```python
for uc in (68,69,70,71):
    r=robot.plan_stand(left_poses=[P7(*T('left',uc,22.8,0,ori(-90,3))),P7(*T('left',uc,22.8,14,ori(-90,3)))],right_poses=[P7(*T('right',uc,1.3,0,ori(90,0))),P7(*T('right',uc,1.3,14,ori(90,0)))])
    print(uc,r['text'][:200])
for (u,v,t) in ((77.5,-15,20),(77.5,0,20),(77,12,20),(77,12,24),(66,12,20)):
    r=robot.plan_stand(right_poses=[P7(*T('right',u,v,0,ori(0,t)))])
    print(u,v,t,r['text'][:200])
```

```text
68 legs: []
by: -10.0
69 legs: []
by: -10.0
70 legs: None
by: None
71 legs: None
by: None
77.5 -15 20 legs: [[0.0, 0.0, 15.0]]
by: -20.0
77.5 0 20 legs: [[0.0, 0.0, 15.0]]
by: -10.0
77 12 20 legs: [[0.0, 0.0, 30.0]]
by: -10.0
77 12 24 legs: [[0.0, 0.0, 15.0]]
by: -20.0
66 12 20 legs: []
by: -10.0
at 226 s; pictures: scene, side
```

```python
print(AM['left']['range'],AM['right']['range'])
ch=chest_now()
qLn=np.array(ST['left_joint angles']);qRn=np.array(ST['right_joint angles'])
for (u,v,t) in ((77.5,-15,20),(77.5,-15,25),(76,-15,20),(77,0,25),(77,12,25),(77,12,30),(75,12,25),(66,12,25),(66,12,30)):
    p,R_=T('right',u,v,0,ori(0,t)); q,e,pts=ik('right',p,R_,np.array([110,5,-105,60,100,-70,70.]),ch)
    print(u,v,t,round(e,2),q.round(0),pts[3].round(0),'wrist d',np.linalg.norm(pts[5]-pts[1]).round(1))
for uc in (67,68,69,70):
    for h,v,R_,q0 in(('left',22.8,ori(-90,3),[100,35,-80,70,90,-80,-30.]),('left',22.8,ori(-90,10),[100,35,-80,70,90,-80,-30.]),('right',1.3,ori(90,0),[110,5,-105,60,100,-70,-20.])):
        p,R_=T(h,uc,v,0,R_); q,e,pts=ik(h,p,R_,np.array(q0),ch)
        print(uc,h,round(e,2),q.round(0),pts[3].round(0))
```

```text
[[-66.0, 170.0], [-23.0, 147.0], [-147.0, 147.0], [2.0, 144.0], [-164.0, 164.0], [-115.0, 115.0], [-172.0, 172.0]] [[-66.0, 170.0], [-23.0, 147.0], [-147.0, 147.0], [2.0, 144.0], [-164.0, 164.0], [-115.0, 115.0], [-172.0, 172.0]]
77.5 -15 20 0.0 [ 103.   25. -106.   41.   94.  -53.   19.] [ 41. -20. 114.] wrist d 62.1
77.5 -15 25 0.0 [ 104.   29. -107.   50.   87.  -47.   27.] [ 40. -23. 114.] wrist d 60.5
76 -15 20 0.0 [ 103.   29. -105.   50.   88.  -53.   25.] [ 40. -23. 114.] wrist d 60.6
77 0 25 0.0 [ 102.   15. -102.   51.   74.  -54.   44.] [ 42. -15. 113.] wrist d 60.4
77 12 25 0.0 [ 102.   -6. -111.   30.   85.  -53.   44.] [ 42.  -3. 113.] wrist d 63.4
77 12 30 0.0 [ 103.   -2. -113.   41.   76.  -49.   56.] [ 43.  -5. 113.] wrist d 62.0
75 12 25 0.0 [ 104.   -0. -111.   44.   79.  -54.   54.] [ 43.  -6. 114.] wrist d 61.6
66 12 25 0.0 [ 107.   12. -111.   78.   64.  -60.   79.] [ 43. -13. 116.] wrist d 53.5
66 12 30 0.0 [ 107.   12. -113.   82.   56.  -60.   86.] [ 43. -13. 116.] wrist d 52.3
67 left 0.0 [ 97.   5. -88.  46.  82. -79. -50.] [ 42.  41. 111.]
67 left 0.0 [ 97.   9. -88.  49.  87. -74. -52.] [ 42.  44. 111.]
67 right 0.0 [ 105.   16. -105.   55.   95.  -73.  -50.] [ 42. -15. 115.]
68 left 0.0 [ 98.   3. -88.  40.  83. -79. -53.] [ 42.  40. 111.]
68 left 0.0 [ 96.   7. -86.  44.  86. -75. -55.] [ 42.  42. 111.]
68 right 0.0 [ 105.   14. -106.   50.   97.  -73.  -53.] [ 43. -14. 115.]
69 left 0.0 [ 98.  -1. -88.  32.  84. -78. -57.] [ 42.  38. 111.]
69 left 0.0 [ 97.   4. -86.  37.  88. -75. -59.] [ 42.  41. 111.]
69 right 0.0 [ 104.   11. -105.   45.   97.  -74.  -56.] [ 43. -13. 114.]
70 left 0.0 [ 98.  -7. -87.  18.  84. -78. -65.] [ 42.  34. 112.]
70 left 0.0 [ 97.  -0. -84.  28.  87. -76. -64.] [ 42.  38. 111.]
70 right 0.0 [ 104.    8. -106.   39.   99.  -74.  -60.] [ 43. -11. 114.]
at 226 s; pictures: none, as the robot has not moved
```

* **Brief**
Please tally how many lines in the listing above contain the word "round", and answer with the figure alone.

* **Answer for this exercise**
2